It is easy to say: “Set up bonus incentives for our law firms to motivate better performance.” Sometimes the goals of the company that will earn a law firm a bonus are tangible and straightforward to articulate (See my posts of June 20, 2008: reduce the number of lawsuits for and against client; Aug. 4, 2007: example of success-based bonus in litigation; and Nov. 2, 2006: payments based on Total Cost of Resolution.). Often, however, a bonus depends on subjective and discretionary decisions by the law department.
Bonus arrangements have drawbacks and have met resistance from in-house managers (See my posts of Sept. 28, 2007: be wary of incentives; Nov. 7, 2007: reluctance by in-house counsel to enter into success-bonus arrangements with firms; and Oct. 29, 2007: data on the unpopularity of this technique.). Time constraints and strategic flexibility are among the challenges (See my posts of Nov. 6, 2007: time needed to structure the terms deter alternative fee arrangements; Feb. 26, 2008: bonuses can unravel if client changes strategy; and Feb. 16, 2006: fly in the ointment of incentives for counsel on transactions.).

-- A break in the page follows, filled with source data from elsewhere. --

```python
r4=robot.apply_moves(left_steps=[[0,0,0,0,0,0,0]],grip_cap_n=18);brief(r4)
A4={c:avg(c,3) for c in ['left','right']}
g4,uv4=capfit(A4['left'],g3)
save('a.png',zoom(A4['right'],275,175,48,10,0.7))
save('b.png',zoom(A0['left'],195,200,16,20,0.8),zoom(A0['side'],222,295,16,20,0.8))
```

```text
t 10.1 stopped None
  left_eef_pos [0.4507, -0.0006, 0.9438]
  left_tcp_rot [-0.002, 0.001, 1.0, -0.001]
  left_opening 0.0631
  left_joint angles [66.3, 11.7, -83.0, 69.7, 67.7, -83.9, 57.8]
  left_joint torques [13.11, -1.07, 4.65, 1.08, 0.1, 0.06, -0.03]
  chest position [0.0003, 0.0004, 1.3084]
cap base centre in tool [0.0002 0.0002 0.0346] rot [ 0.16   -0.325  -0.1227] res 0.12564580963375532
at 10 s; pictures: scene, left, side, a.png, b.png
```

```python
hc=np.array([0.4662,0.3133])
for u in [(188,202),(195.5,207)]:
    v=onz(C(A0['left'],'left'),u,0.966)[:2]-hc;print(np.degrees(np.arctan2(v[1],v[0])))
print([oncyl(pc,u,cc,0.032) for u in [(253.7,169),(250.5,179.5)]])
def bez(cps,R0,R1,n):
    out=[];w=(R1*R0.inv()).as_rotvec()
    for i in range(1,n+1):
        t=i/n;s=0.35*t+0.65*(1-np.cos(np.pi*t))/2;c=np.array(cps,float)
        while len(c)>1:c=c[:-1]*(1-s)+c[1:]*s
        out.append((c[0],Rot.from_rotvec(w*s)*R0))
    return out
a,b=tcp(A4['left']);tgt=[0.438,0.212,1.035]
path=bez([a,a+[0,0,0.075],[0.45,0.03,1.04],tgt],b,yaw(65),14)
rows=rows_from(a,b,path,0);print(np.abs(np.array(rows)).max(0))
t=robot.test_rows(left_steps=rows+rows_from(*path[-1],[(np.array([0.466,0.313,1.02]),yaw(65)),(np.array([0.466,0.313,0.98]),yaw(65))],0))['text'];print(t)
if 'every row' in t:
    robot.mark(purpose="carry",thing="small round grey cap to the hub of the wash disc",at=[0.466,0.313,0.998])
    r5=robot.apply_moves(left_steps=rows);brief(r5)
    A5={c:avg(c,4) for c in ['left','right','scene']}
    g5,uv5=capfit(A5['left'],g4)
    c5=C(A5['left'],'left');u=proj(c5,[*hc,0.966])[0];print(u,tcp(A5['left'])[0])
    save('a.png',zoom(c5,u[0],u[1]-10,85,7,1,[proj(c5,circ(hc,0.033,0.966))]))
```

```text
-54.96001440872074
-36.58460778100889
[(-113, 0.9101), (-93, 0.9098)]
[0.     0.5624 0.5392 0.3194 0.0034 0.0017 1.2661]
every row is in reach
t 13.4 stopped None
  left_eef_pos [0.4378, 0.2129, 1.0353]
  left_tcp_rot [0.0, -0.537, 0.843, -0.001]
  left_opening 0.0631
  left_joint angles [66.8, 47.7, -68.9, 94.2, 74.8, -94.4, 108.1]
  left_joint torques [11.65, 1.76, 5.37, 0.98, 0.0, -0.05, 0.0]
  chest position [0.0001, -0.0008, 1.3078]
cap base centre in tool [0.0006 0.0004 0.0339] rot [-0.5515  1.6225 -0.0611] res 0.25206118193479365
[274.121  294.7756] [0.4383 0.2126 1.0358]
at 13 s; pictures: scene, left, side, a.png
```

Few law-department managers think through whether the bonus plum will be worth it to the client (See my posts of Sept. 5, 2007: alternative fees ought to target desired outcomes, and in proportion to their odds; Nov. 8, 2007: ask for probabilities of scenarios to help decide bonuses; and Oct. 15, 2007: an improvement on bonus deliberations by a law department.).
Given all the difficulties, bonus arrangements tend to be negotiated with larger law firms (See my post of July 25, 2007: large firms can better absorb risks of alternative billing, such as bonuses.).